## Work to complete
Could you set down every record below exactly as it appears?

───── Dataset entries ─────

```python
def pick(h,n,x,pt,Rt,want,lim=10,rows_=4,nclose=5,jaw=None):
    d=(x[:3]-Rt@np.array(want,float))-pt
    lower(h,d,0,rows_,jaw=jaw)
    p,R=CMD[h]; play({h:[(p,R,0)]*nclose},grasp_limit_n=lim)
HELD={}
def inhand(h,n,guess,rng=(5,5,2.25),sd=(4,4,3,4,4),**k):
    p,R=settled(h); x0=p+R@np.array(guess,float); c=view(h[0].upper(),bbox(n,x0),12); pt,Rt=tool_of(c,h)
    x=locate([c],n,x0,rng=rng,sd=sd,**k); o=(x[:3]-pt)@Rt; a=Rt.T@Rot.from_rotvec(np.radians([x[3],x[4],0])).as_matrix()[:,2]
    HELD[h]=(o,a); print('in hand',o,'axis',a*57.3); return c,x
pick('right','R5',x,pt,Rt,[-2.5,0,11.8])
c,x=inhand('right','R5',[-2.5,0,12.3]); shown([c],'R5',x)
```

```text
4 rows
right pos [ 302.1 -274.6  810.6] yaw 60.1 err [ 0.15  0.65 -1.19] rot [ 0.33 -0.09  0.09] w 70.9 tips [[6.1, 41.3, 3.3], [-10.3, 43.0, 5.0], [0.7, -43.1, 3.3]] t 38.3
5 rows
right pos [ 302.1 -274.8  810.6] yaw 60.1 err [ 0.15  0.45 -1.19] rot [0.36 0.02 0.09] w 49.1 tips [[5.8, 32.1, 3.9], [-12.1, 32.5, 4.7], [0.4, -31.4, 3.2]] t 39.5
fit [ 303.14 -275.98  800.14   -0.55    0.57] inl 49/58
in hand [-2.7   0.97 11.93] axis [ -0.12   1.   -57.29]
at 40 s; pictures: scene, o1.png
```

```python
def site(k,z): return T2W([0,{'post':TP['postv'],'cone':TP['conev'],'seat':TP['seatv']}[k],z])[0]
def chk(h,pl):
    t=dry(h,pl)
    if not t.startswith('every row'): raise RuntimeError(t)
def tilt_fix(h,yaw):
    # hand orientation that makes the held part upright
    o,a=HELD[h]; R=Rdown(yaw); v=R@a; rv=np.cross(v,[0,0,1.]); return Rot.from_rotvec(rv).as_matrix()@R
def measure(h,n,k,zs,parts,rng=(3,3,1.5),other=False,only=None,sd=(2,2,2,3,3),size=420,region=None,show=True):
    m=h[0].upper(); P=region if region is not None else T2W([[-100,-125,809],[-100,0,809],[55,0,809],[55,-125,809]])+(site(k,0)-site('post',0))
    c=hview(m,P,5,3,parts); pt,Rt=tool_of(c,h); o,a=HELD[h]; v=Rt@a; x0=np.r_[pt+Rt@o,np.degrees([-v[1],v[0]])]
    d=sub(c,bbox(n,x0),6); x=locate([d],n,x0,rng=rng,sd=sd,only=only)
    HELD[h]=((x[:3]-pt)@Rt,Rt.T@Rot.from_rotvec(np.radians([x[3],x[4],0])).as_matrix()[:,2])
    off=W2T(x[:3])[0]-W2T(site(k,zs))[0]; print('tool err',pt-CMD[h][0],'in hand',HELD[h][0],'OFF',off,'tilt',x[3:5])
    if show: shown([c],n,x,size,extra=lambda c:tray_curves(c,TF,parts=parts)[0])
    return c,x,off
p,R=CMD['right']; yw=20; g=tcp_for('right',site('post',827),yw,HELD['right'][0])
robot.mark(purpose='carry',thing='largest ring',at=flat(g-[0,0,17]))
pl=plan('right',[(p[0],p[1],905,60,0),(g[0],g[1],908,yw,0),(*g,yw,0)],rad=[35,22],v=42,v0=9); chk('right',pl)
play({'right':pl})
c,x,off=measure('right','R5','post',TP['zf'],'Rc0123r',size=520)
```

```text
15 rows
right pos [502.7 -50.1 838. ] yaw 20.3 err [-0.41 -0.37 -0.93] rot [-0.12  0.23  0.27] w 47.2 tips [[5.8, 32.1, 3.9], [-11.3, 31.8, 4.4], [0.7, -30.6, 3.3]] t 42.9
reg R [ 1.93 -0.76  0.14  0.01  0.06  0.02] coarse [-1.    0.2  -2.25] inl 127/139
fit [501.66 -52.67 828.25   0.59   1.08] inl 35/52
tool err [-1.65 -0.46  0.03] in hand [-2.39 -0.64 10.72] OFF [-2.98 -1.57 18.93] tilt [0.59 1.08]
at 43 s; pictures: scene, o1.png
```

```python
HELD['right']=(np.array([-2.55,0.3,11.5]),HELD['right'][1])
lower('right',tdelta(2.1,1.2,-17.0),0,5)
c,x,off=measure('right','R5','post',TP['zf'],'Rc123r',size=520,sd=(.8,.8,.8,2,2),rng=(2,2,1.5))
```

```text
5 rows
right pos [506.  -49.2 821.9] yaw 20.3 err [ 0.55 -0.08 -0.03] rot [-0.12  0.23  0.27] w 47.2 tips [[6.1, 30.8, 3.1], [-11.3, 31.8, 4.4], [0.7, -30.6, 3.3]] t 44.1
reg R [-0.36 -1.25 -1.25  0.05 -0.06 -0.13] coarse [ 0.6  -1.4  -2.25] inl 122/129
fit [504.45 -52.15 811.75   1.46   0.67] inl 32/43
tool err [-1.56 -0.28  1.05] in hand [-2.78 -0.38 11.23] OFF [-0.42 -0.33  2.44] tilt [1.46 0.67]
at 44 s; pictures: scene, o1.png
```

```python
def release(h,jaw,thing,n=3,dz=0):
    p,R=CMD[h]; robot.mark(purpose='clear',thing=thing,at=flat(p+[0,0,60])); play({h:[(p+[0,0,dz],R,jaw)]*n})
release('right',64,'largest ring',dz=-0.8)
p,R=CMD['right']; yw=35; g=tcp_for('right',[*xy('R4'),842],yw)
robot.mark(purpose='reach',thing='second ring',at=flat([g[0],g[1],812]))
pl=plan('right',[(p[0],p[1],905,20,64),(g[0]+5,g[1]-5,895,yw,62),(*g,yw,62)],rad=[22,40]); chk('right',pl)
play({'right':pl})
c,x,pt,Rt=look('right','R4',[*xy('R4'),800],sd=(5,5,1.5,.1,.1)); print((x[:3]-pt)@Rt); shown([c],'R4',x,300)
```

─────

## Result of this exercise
```python
def pick(h,n,x,pt,Rt,want,lim=10,rows_=4,nclose=5,jaw=None):
    d=(x[:3]-Rt@np.array(want,float))-pt
    lower(h,d,0,rows_,jaw=jaw)
    p,R=CMD[h]; play({h:[(p,R,0)]*nclose},grasp_limit_n=lim)
HELD={}
def inhand(h,n,guess,rng=(5,5,2.25),sd=(4,4,3,4,4),**k):
    p,R=settled(h); x0=p+R@np.array(guess,float); c=view(h[0].upper(),bbox(n,x0),12); pt,Rt=tool_of(c,h)
    x=locate([c],n,x0,rng=rng,sd=sd,**k); o=(x[:3]-pt)@Rt; a=Rt.T@Rot.from_rotvec(np.radians([x[3],x[4],0])).as_matrix()[:,2]
    HELD[h]=(o,a); print('in hand',o,'axis',a*57.3); return c,x
pick('right','R5',x,pt,Rt,[-2.5,0,11.8])
c,x=inhand('right','R5',[-2.5,0,12.3]); shown([c],'R5',x)
```

```text
4 rows
right pos [ 302.1 -274.6  810.6] yaw 60.1 err [ 0.15  0.65 -1.19] rot [ 0.33 -0.09  0.09] w 70.9 tips [[6.1, 41.3, 3.3], [-10.3, 43.0, 5.0], [0.7, -43.1, 3.3]] t 38.3
5 rows
right pos [ 302.1 -274.8  810.6] yaw 60.1 err [ 0.15  0.45 -1.19] rot [0.36 0.02 0.09] w 49.1 tips [[5.8, 32.1, 3.9], [-12.1, 32.5, 4.7], [0.4, -31.4, 3.2]] t 39.5
fit [ 303.14 -275.98  800.14   -0.55    0.57] inl 49/58
in hand [-2.7   0.97 11.93] axis [ -0.12   1.   -57.29]
at 40 s; pictures: scene, o1.png
```

```python
def site(k,z): return T2W([0,{'post':TP['postv'],'cone':TP['conev'],'seat':TP['seatv']}[k],z])[0]
def chk(h,pl):
    t=dry(h,pl)
    if not t.startswith('every row'): raise RuntimeError(t)
def tilt_fix(h,yaw):
    # hand orientation that makes the held part upright
    o,a=HELD[h]; R=Rdown(yaw); v=R@a; rv=np.cross(v,[0,0,1.]); return Rot.from_rotvec(rv).as_matrix()@R
def measure(h,n,k,zs,parts,rng=(3,3,1.5),other=False,only=None,sd=(2,2,2,3,3),size=420,region=None,show=True):
    m=h[0].upper(); P=region if region is not None else T2W([[-100,-125,809],[-100,0,809],[55,0,809],[55,-125,809]])+(site(k,0)-site('post',0))
    c=hview(m,P,5,3,parts); pt,Rt=tool_of(c,h); o,a=HELD[h]; v=Rt@a; x0=np.r_[pt+Rt@o,np.degrees([-v[1],v[0]])]
    d=sub(c,bbox(n,x0),6); x=locate([d],n,x0,rng=rng,sd=sd,only=only)
    HELD[h]=((x[:3]-pt)@Rt,Rt.T@Rot.from_rotvec(np.radians([x[3],x[4],0])).as_matrix()[:,2])
    off=W2T(x[:3])[0]-W2T(site(k,zs))[0]; print('tool err',pt-CMD[h][0],'in hand',HELD[h][0],'OFF',off,'tilt',x[3:5])
    if show: shown([c],n,x,size,extra=lambda c:tray_curves(c,TF,parts=parts)[0])
    return c,x,off
p,R=CMD['right']; yw=20; g=tcp_for('right',site('post',827),yw,HELD['right'][0])
robot.mark(purpose='carry',thing='largest ring',at=flat(g-[0,0,17]))
pl=plan('right',[(p[0],p[1],905,60,0),(g[0],g[1],908,yw,0),(*g,yw,0)],rad=[35,22],v=42,v0=9); chk('right',pl)
play({'right':pl})
c,x,off=measure('right','R5','post',TP['zf'],'Rc0123r',size=520)
```

```text
15 rows
right pos [502.7 -50.1 838. ] yaw 20.3 err [-0.41 -0.37 -0.93] rot [-0.12  0.23  0.27] w 47.2 tips [[5.8, 32.1, 3.9], [-11.3, 31.8, 4.4], [0.7, -30.6, 3.3]] t 42.9
reg R [ 1.93 -0.76  0.14  0.01  0.06  0.02] coarse [-1.    0.2  -2.25] inl 127/139
fit [501.66 -52.67 828.25   0.59   1.08] inl 35/52
tool err [-1.65 -0.46  0.03] in hand [-2.39 -0.64 10.72] OFF [-2.98 -1.57 18.93] tilt [0.59 1.08]
at 43 s; pictures: scene, o1.png
```

```python
HELD['right']=(np.array([-2.55,0.3,11.5]),HELD['right'][1])
lower('right',tdelta(2.1,1.2,-17.0),0,5)
c,x,off=measure('right','R5','post',TP['zf'],'Rc123r',size=520,sd=(.8,.8,.8,2,2),rng=(2,2,1.5))
```

```text
5 rows
right pos [506.  -49.2 821.9] yaw 20.3 err [ 0.55 -0.08 -0.03] rot [-0.12  0.23  0.27] w 47.2 tips [[6.1, 30.8, 3.1], [-11.3, 31.8, 4.4], [0.7, -30.6, 3.3]] t 44.1
reg R [-0.36 -1.25 -1.25  0.05 -0.06 -0.13] coarse [ 0.6  -1.4  -2.25] inl 122/129
fit [504.45 -52.15 811.75   1.46   0.67] inl 32/43
tool err [-1.56 -0.28  1.05] in hand [-2.78 -0.38 11.23] OFF [-0.42 -0.33  2.44] tilt [1.46 0.67]
at 44 s; pictures: scene, o1.png
```

```python
def release(h,jaw,thing,n=3,dz=0):
    p,R=CMD[h]; robot.mark(purpose='clear',thing=thing,at=flat(p+[0,0,60])); play({h:[(p+[0,0,dz],R,jaw)]*n})
release('right',64,'largest ring',dz=-0.8)
p,R=CMD['right']; yw=35; g=tcp_for('right',[*xy('R4'),842],yw)
robot.mark(purpose='reach',thing='second ring',at=flat([g[0],g[1],812]))
pl=plan('right',[(p[0],p[1],905,20,64),(g[0]+5,g[1]-5,895,yw,62),(*g,yw,62)],rad=[22,40]); chk('right',pl)
play({'right':pl})
c,x,pt,Rt=look('right','R4',[*xy('R4'),800],sd=(5,5,1.5,.1,.1)); print((x[:3]-pt)@Rt); shown([c],'R4',x,300)
```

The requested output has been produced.